Dana-Farber Cancer Institute, Boston, MA, USA.
Blood. 2011 May 5;117(18):4696-700. doi: 10.1182/blood-2010-10-300970. Epub 2011 Feb 3.
A panel of members of the 2009 International Myeloma Workshop developed guidelines for risk stratification in multiple myeloma. The purpose of risk stratification is not to decide time of therapy but to prognosticate. There is general consensus that risk stratification is applicable to newly diagnosed patients; however, some genetic abnormalities characteristic of poor outcome at diagnosis may suggest poor outcome if only detected at the time of relapse. Thus, in good-risk patients, it is necessary to evaluate for high-risk features at relapse. Although detection of any cytogenetic abnormality is considered to suggest higher-risk disease, the specific abnormalities considered as poor risk are cytogenetically detected chromosomal 13 or 13q deletion, t(4;14) and del17p, and detection by fluorescence in situ hybridization of t(4;14), t(14;16), and del17p. Detection of 13q deletion by fluorescence in situ hybridization only, in absence of other abnormalities, is not considered a high-risk feature. High serum β(2)-microglobulin level and International Staging System stages II and III, incorporating high β(2)-microglobulin and low albumin, are considered to predict higher risk disease. There was a consensus that the high-risk features will change in the future, with introduction of other new agents or possibly new combinations.

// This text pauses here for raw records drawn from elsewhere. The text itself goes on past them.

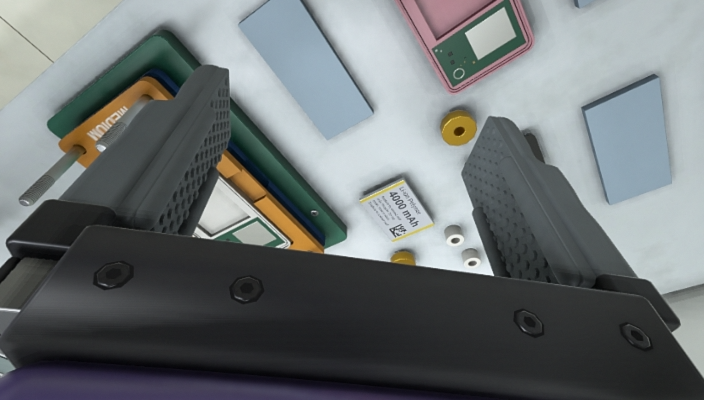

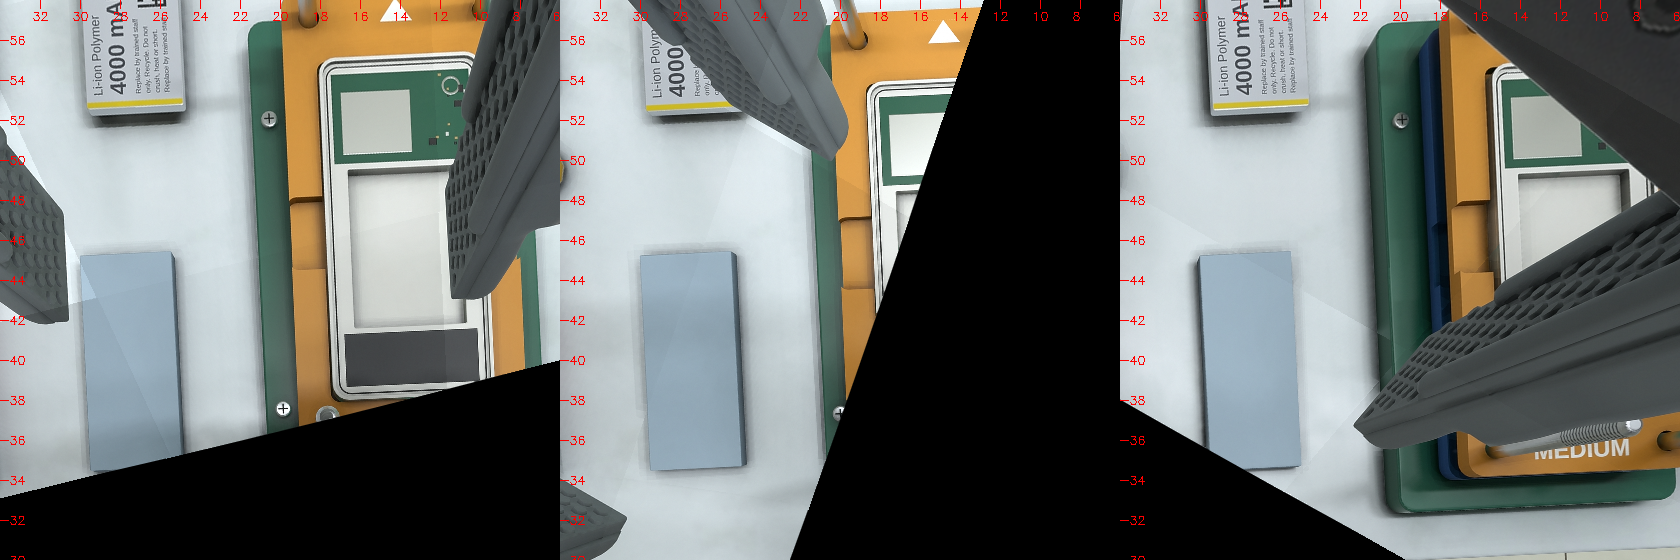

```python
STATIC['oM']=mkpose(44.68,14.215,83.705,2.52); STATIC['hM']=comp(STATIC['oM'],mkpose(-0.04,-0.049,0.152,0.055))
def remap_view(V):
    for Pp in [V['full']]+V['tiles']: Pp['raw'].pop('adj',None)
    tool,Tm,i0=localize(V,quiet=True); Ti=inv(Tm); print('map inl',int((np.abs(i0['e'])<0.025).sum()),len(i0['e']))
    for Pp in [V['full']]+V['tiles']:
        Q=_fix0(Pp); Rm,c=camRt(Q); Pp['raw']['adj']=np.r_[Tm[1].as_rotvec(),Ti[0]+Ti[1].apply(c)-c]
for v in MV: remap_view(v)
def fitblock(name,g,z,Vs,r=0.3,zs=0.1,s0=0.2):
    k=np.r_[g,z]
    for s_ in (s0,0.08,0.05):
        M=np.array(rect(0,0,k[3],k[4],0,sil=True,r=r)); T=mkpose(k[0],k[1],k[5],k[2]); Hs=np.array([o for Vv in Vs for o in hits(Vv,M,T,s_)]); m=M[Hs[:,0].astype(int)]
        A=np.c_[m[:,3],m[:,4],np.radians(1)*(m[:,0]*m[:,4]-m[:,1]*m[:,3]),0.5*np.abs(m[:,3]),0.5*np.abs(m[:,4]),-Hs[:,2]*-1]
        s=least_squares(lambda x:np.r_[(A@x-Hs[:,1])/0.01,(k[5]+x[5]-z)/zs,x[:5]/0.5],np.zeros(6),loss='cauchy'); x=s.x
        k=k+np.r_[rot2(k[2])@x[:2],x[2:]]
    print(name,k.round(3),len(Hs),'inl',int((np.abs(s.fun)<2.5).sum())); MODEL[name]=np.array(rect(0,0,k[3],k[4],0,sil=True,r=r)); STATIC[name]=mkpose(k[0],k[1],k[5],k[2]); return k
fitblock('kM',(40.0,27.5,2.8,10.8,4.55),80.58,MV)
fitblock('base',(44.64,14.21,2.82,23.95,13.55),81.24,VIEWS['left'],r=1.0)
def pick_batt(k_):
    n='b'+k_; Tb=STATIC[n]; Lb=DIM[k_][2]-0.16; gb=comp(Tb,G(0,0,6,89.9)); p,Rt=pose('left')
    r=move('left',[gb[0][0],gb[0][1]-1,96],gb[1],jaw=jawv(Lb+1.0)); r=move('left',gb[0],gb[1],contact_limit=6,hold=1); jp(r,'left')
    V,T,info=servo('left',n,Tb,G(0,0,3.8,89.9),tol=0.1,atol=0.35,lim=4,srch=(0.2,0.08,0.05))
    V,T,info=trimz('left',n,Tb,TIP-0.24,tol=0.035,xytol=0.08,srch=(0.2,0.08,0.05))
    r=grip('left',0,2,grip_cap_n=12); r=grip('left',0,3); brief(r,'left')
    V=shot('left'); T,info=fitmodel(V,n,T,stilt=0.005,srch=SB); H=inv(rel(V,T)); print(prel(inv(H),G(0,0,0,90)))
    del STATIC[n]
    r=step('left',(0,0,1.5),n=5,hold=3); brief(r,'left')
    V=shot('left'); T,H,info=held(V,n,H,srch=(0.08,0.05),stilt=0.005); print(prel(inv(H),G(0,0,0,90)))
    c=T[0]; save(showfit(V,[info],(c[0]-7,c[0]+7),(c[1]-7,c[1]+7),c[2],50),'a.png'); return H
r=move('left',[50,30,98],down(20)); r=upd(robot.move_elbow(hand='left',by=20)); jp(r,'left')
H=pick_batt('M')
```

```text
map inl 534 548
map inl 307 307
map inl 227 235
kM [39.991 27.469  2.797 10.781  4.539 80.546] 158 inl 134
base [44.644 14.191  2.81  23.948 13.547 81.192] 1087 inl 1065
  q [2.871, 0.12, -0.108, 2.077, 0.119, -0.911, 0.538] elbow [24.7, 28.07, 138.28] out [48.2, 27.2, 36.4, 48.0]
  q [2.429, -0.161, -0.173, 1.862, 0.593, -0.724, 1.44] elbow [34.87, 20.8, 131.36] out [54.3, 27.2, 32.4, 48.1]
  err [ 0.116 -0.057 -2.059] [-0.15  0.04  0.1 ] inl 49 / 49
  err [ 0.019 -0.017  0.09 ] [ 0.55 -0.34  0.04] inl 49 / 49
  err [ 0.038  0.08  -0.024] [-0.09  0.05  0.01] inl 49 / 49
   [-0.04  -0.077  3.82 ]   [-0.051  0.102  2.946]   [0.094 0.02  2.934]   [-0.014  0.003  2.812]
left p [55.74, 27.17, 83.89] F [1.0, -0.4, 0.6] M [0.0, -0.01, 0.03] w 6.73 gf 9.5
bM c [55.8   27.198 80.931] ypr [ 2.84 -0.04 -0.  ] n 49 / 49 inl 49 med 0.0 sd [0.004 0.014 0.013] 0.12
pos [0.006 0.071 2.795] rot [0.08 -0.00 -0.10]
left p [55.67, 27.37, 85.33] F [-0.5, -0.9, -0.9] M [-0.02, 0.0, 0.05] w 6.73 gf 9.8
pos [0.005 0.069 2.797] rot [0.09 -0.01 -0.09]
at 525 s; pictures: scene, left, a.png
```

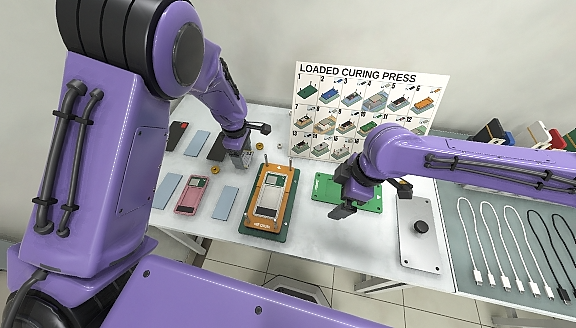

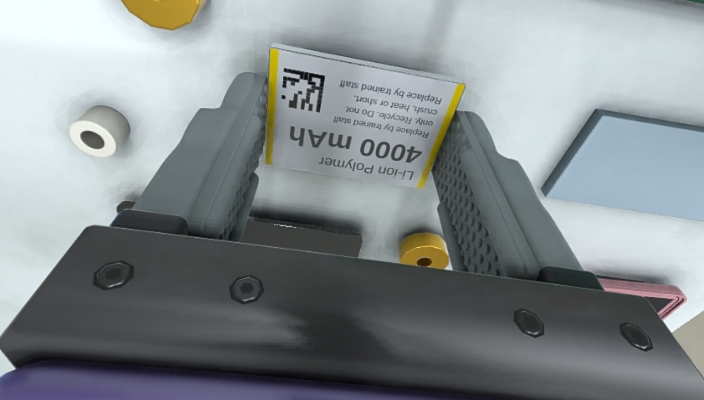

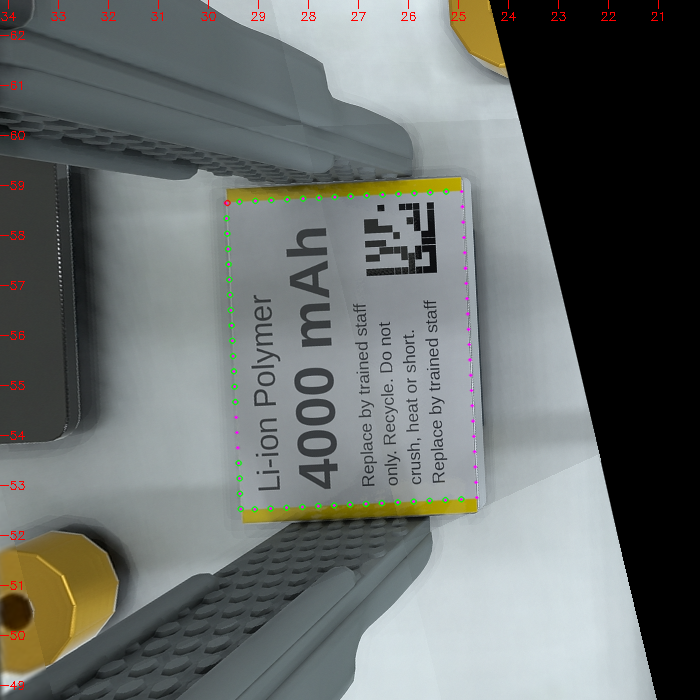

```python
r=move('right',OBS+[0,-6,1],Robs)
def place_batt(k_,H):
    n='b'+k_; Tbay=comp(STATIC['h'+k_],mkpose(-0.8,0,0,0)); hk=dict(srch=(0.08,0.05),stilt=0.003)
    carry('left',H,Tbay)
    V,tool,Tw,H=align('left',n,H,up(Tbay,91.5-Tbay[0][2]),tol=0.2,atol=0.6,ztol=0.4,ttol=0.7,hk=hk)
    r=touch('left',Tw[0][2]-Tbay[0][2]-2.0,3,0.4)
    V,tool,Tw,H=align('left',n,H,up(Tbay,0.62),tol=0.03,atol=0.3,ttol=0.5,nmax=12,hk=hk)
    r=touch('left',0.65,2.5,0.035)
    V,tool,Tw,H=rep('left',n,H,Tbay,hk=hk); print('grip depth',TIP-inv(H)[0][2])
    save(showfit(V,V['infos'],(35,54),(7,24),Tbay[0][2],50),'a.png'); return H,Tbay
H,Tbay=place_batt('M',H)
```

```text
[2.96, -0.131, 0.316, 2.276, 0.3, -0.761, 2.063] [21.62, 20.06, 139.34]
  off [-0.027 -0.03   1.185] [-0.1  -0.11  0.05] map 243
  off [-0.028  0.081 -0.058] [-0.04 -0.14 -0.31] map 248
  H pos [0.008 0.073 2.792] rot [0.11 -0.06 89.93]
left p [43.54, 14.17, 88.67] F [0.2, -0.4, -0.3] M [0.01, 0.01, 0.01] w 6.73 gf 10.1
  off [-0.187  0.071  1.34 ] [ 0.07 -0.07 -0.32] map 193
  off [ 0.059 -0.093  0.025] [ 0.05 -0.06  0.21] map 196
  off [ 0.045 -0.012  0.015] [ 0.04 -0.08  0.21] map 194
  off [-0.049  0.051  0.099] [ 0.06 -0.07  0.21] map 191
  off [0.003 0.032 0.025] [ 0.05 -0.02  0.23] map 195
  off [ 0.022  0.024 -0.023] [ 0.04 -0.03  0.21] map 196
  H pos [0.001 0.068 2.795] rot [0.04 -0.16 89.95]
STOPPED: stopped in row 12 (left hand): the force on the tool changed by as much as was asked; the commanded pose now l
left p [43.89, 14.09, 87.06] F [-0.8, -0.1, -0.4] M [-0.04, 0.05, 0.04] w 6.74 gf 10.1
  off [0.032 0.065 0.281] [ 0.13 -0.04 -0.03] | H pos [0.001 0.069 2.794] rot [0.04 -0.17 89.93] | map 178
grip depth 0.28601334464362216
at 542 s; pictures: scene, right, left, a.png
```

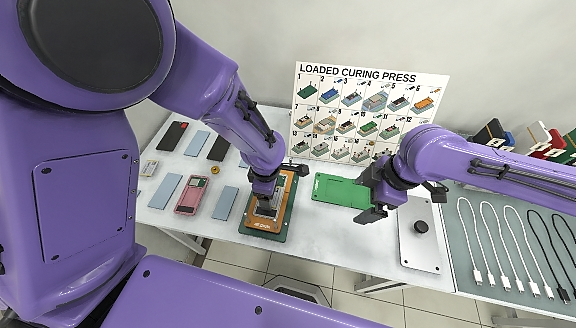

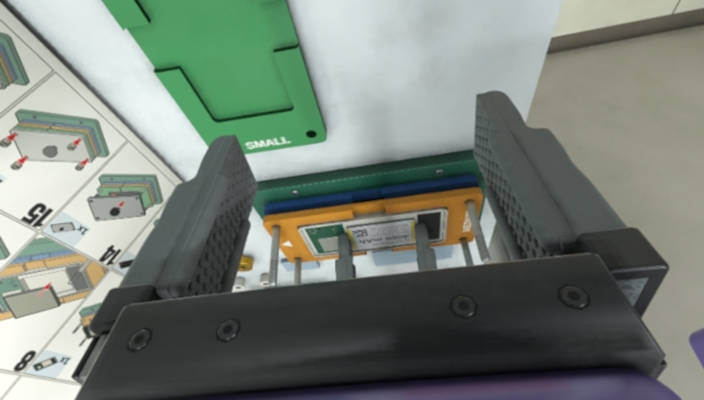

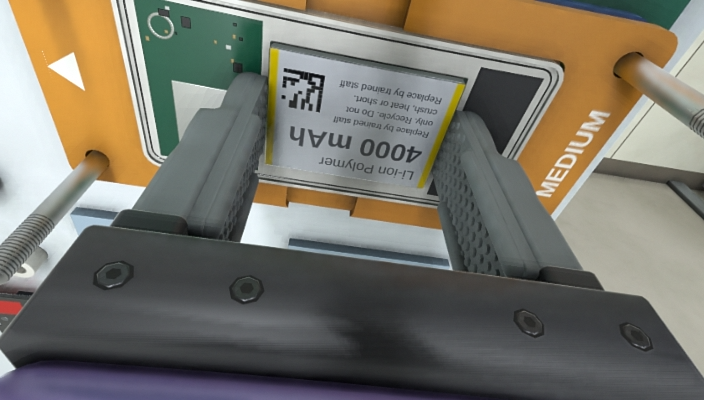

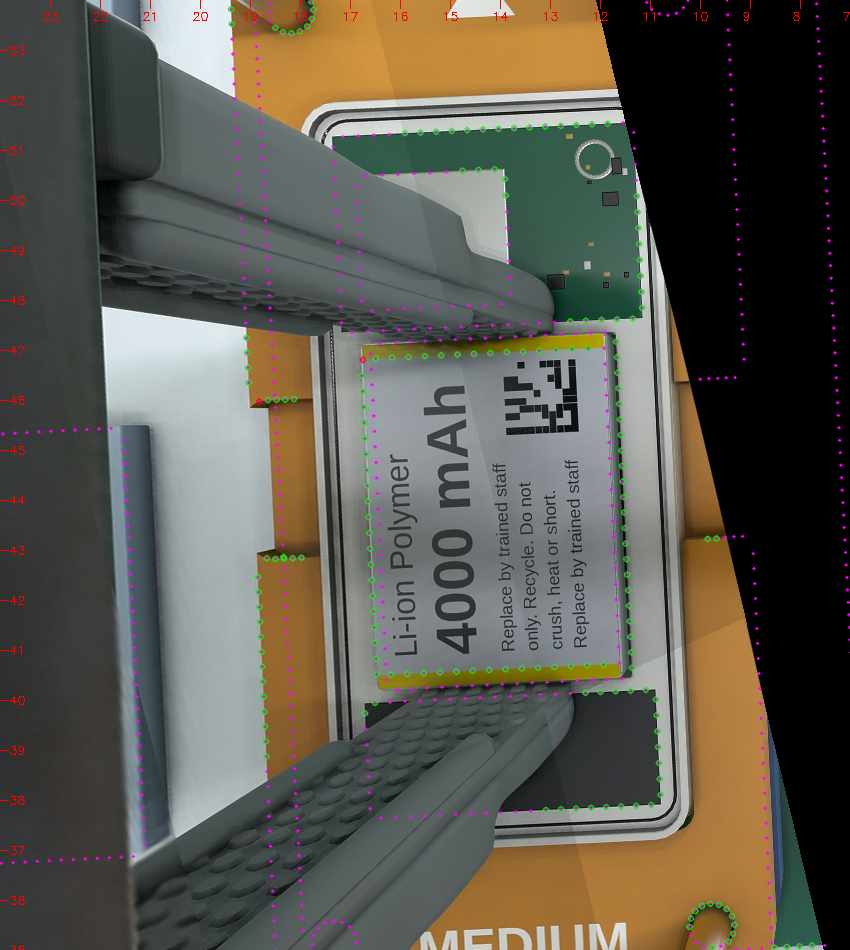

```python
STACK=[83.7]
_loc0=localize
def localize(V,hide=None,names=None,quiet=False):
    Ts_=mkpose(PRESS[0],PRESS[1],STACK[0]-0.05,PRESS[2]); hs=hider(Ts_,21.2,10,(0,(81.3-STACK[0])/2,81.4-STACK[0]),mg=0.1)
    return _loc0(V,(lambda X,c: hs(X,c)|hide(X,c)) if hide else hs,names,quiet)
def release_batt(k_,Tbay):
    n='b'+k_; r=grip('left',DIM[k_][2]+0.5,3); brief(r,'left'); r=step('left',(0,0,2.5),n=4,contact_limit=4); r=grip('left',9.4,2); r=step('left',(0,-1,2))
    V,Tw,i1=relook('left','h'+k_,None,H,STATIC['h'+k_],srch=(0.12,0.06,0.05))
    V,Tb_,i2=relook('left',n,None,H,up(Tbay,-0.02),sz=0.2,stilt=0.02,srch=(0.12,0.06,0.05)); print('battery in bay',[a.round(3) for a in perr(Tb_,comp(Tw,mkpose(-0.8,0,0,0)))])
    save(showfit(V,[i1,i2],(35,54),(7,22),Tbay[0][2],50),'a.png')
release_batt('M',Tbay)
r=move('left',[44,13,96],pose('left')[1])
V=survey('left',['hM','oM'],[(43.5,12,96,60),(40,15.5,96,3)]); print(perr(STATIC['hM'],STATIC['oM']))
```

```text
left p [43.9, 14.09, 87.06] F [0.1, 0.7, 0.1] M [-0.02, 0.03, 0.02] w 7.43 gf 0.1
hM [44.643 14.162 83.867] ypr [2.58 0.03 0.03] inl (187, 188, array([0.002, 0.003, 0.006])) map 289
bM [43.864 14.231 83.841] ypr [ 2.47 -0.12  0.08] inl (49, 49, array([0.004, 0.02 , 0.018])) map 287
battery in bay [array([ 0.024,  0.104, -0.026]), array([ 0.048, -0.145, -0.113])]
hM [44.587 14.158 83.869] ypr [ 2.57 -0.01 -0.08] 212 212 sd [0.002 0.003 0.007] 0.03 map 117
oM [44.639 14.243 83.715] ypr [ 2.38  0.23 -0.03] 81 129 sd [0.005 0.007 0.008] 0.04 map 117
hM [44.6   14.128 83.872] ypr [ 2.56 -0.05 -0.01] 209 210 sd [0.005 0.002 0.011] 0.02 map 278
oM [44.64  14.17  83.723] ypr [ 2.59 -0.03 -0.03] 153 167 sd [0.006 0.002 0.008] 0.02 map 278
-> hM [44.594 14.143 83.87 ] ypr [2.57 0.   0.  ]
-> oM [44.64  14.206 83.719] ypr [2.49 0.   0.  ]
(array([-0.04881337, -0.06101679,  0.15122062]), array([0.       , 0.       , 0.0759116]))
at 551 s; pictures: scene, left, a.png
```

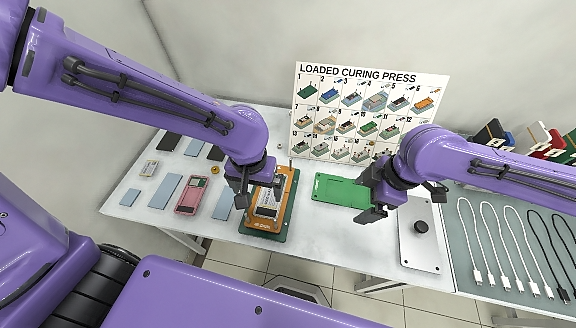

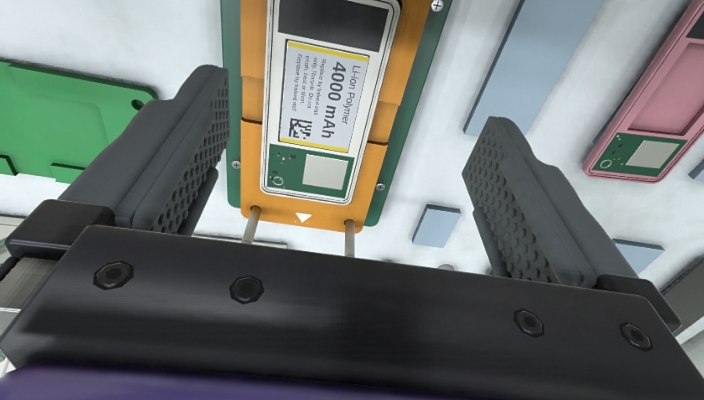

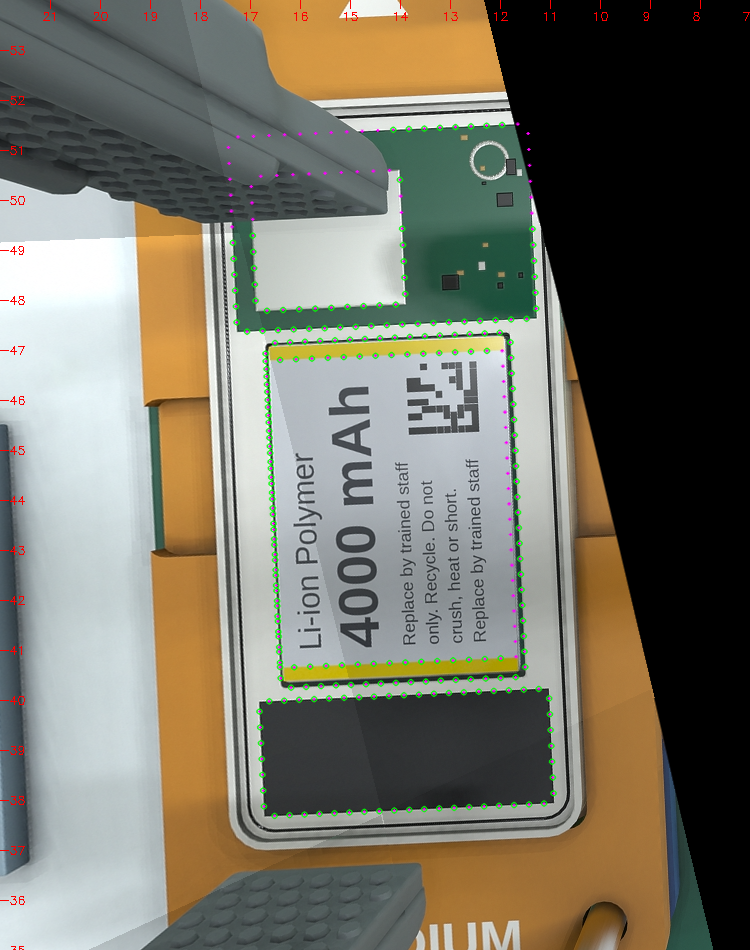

一个由 2009 年国际骨髓瘤工作组的成员组成的小组制定了多发性骨髓瘤风险分层的指南。风险分层的目的不是决定治疗时间,而是进行预后。人们普遍认为,风险分层适用于新诊断的患者;然而,一些在诊断时就具有不良预后特征的遗传异常,如果仅在复发时检测到,也可能提示预后不良。因此,在低危患者中,有必要在复发时评估高危特征。虽然任何细胞遗传学异常的检测都被认为提示疾病具有更高的风险,但被认为是不良风险的具体异常包括细胞遗传学检测到的染色体 13 或 13q 缺失、t(4;14)和 del17p,以及通过荧光原位杂交检测到的 t(4;14)、t(14;16)和 del17p。仅通过荧光原位杂交检测到 13q 缺失,而没有其他异常,不被认为是高危特征。高血清β(2)-微球蛋白水平和国际分期系统的 II 期和 III 期,包括高β(2)-微球蛋白和低白蛋白,被认为预测疾病具有更高的风险。有共识认为,随着新药物或新的联合治疗方法的引入,高危特征将在未来发生变化。